JMH CEO Asking Public to Help Manage Surge by Knowing When to Use the Emergency Room

By Jeremy Coumbes on January 17, 2022 at 11:34am

Morgan County’s healthcare leaders are urging the public to help manage the current surge of COVID-19 as Jacksonville Memorial Hospital has become overrun in the last two weeks.

President and CEO of Jacksonville Memorial Hospital, Dr. Scott Boston says Jacksonville Memorial staff are feeling the strain from the surge of the Omicron variant of COVID that has pushed the hospital to its limits.

Boston says within the last week, at one point 15 of the 20 beds in the Emergency Department were filled with patients needing to be admitted to the hospital, but there were no beds available. He says JMH has been treating double or more than the average number of patients across the board.

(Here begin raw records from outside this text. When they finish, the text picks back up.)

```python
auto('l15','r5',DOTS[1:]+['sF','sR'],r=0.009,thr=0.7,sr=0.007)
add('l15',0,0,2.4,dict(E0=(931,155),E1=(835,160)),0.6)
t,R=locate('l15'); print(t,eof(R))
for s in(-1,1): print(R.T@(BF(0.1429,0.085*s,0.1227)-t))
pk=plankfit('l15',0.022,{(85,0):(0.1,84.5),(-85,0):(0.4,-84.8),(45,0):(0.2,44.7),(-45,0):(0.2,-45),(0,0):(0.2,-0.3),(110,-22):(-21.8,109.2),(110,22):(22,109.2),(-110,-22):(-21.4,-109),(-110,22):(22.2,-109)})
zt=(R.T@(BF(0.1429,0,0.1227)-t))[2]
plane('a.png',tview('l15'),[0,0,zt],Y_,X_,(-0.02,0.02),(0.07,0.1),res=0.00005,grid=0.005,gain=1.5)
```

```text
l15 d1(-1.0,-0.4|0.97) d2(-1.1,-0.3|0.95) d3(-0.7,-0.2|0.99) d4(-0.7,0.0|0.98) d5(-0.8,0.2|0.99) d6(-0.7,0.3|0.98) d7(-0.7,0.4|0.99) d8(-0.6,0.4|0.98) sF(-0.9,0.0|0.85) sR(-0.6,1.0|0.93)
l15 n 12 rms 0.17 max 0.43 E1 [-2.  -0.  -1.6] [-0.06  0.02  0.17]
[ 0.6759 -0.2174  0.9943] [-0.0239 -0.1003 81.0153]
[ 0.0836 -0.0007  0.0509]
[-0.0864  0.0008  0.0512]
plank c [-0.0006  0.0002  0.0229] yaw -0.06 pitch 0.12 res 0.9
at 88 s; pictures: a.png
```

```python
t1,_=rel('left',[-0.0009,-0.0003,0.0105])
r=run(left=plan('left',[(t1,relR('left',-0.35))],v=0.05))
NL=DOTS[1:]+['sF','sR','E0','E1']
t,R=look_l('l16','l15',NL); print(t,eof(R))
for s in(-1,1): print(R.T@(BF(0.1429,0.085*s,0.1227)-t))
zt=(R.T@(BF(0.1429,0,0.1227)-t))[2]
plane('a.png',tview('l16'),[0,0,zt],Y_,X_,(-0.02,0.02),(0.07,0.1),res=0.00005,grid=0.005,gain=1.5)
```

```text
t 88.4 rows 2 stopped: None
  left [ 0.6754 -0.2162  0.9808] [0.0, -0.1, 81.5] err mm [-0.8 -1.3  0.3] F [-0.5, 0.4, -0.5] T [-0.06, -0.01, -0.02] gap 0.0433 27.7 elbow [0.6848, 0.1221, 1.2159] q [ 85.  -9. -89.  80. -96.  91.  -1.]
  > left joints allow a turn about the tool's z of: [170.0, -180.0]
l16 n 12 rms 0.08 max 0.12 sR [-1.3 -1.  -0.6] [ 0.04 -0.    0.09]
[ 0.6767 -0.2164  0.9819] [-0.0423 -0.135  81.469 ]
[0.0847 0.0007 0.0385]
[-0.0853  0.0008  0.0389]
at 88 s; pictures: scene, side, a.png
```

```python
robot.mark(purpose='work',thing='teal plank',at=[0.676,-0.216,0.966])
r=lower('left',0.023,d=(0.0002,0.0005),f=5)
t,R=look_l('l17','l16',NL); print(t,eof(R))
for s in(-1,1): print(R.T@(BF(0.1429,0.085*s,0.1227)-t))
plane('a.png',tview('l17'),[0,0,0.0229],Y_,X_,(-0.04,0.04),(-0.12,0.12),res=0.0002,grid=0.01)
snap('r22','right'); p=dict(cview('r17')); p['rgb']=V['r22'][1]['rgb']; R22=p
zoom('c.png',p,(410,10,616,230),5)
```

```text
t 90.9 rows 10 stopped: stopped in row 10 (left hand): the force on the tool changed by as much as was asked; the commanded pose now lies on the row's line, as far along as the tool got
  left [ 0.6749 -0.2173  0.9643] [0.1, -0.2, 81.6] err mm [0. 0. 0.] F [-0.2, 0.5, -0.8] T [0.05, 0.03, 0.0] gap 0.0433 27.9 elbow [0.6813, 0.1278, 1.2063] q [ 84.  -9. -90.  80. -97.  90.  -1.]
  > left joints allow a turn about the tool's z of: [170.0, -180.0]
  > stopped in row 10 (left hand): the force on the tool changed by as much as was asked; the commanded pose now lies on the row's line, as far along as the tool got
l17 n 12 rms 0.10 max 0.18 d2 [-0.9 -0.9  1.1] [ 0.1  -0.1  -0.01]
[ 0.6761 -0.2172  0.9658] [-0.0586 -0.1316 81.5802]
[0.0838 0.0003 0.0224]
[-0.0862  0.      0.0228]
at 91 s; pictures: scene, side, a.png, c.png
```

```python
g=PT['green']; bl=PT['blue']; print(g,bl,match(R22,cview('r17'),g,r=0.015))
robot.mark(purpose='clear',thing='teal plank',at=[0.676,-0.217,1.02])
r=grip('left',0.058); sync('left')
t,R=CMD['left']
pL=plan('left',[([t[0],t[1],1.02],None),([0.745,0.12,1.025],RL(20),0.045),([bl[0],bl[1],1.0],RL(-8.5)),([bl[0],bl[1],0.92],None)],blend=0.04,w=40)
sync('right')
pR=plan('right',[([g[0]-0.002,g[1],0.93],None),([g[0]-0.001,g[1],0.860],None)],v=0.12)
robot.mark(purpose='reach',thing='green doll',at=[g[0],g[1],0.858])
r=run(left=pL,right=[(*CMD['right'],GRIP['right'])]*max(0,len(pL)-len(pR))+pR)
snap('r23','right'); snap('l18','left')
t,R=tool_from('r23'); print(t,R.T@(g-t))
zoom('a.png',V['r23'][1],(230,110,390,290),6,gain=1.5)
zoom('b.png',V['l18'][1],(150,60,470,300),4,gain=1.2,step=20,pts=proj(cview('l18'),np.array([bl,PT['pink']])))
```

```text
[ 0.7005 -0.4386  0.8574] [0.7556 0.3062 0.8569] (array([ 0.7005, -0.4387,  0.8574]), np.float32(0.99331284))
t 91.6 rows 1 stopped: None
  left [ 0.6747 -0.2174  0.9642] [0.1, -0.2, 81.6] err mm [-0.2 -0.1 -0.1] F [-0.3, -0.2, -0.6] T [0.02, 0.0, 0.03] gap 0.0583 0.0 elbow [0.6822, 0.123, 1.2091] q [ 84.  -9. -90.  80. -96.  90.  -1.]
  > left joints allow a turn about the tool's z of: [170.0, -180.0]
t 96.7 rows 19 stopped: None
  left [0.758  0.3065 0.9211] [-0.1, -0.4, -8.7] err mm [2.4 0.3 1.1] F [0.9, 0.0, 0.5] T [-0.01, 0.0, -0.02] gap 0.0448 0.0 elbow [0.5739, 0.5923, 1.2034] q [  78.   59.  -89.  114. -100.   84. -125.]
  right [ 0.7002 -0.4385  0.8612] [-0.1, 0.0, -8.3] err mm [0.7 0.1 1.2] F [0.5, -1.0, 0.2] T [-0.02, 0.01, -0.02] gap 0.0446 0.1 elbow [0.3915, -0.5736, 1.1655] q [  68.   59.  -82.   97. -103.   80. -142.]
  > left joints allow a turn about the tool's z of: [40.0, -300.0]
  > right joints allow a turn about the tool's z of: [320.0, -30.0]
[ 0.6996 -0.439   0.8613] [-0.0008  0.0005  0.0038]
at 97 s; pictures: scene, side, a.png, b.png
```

The average number of patients we take care of is generally in around the twenty-five to thirty range, I mean, we’re twice that. We’ve had days we were up to sixty patients in the hospital, so we are taking care of twice as many patients as we normally would. In addition to that, we are taking care of a higher severity of illness patients. Our average intensive care patient volume on an average day would be about four patients pre-pandemic. We’ve been averaging eleven or twelve ICU patients every day for the last two or three weeks.

So we are taking care of three times as many critically ill patients now than we would have in normal times. And usually, we would have maybe two or three patients on a ventilator, but at one point earlier in the week we had eleven patients on a ventilator for a few days.”

Boston says the number of patients got to a point that they had to bring more ventilators in from other Memorial Health locations. He says with the current state of the pandemic, Jacksonville Memorial wants to make sure the public knows when and when not to go to the ER.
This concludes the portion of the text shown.